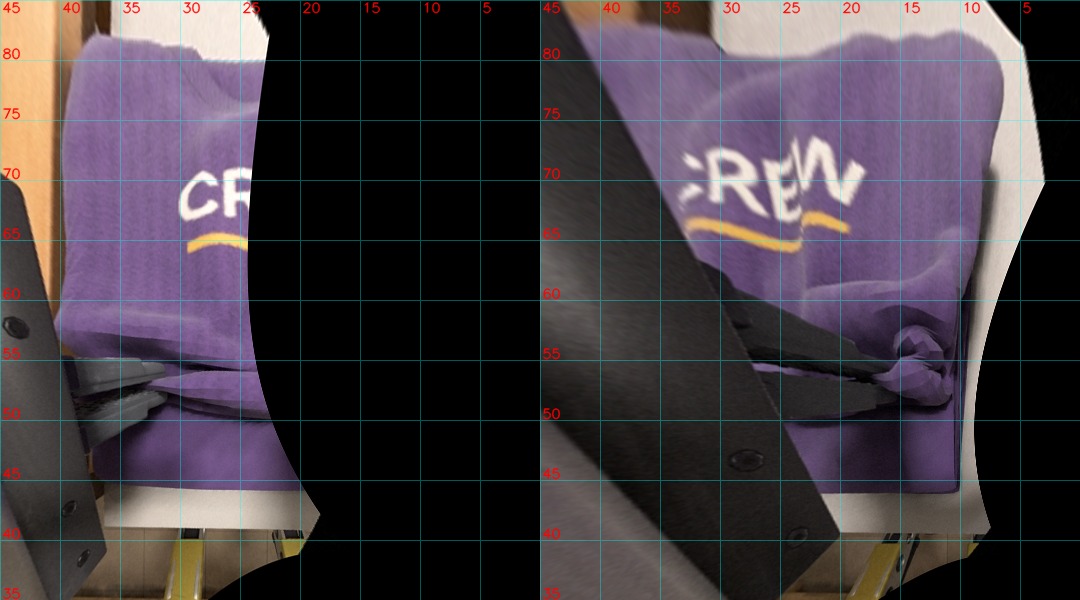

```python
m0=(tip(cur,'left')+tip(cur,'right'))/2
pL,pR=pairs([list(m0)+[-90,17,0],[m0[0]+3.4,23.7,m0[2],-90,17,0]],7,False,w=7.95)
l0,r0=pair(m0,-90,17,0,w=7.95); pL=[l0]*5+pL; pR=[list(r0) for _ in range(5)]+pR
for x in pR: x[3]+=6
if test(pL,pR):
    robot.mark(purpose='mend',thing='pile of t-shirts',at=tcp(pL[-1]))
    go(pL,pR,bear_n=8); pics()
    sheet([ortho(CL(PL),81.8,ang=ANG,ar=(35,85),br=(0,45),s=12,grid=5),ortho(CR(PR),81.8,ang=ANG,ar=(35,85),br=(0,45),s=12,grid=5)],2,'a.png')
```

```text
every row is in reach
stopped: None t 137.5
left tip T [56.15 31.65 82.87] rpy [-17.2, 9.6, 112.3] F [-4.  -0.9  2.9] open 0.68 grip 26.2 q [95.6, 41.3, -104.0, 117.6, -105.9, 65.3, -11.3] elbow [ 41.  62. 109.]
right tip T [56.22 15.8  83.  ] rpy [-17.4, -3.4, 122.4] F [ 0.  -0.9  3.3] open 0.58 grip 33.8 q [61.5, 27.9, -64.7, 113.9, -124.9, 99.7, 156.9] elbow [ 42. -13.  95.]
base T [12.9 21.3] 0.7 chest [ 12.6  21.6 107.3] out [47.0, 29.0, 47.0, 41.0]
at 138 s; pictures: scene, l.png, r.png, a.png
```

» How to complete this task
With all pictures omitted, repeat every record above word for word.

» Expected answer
```python
m0=(tip(cur,'left')+tip(cur,'right'))/2
pL,pR=pairs([list(m0)+[-90,17,0],[m0[0]+3.4,23.7,m0[2],-90,17,0]],7,False,w=7.95)
l0,r0=pair(m0,-90,17,0,w=7.95); pL=[l0]*5+pL; pR=[list(r0) for _ in range(5)]+pR
for x in pR: x[3]+=6
if test(pL,pR):
    robot.mark(purpose='mend',thing='pile of t-shirts',at=tcp(pL[-1]))
    go(pL,pR,bear_n=8); pics()
    sheet([ortho(CL(PL),81.8,ang=ANG,ar=(35,85),br=(0,45),s=12,grid=5),ortho(CR(PR),81.8,ang=ANG,ar=(35,85),br=(0,45),s=12,grid=5)],2,'a.png')
```

```text
every row is in reach
stopped: None t 137.5
left tip T [56.15 31.65 82.87] rpy [-17.2, 9.6, 112.3] F [-4.  -0.9  2.9] open 0.68 grip 26.2 q [95.6, 41.3, -104.0, 117.6, -105.9, 65.3, -11.3] elbow [ 41.  62. 109.]
right tip T [56.22 15.8  83.  ] rpy [-17.4, -3.4, 122.4] F [ 0.  -0.9  3.3] open 0.58 grip 33.8 q [61.5, 27.9, -64.7, 113.9, -124.9, 99.7, 156.9] elbow [ 42. -13.  95.]
base T [12.9 21.3] 0.7 chest [ 12.6  21.6 107.3] out [47.0, 29.0, 47.0, 41.0]
at 138 s; pictures: scene, l.png, r.png, a.png
```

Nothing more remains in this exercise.